Substrate: A physiological
compound that binds to the active site of the enzyme
and is converted to product(s). |
Inhibitor: A compound
that binds at or near the active side of the enzyme and thereby
alters the rate of catalyzed reaction. Competitive inhibitors
have structures similar to the substrate. Structures of non-competitive
and end-product inhibitors are generally different from structure
of the substrate.
Allosteric activators
and inhibitors: These
compounds alter the activity of multimeric allosteric enzymes;
Their binding sites on the enzyme are different from the substrate
binding site and their effect on the enzyme activity is through
a distal conformational effect on the SBS.
Specific activity:
This term refers to enzyme activity of an enzyme under specified
conditions of substrate concentration, temperature, pH, ionic
strength etc. It is defined as micromoles of substrate converted
to product per minute per mg of the protein under specified
conditions. In clinical chemistry, these numbers are usually
expressed as ukat/mg or mkat/mg
protein. Specific activity is used to compare the level of
enzyme in different test samples.
Turnover number:
This number represents the absolute catalytic efficiency of
an enzyme. It is defined as umoles of substrate converted
to product per sec per mole of the active
site of the enzyme. This latter part is important because
a polymeric enzyme containing a number of subunits may have
to be compared with another enzyme which may be monomeric.
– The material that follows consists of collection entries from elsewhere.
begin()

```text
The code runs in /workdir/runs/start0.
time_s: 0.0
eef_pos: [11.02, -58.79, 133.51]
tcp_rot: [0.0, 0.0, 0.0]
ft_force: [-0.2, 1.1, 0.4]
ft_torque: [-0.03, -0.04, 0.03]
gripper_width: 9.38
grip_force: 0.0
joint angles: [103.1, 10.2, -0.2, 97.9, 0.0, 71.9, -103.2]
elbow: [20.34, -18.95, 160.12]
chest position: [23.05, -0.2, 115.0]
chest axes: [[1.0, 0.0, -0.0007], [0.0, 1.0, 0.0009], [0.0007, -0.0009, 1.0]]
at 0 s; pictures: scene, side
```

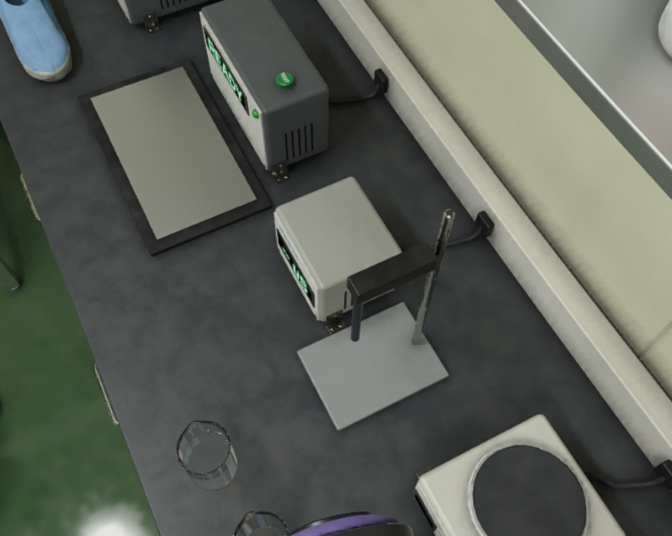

Optimum pH: Enzymes show optimum activity in a certain
pH range which varies with different enzymes. At a pH one
unit below or above this value the enzymes are only partially
active. At pH values far removed from optimum, the enzymes
can be denatured and lose their activity. Denaturation means
breakdown of non covalent bonds like H bonds and/or electrostatic
and hydrophobic interactions. Disulfide formed by cysteines
can be reduced by reducing agents like dithiothreitol (DTT).
While overall charge on the enzyme is important, denaturation
of the active site structure results in loss of activity.
Effect of temperature:
Like non enzymatic reactions, enzyme activity increases
with increase in temperature usually doubling of rate
with every 10 degree centigrade rise in temperature.
However, there is limit to this increase as enzyme active
site is denatured as the temperatures rise above 37
degrees (for vertebrates). Some bacteria which survive
in high temperature geysers have more temp. stable enzymes.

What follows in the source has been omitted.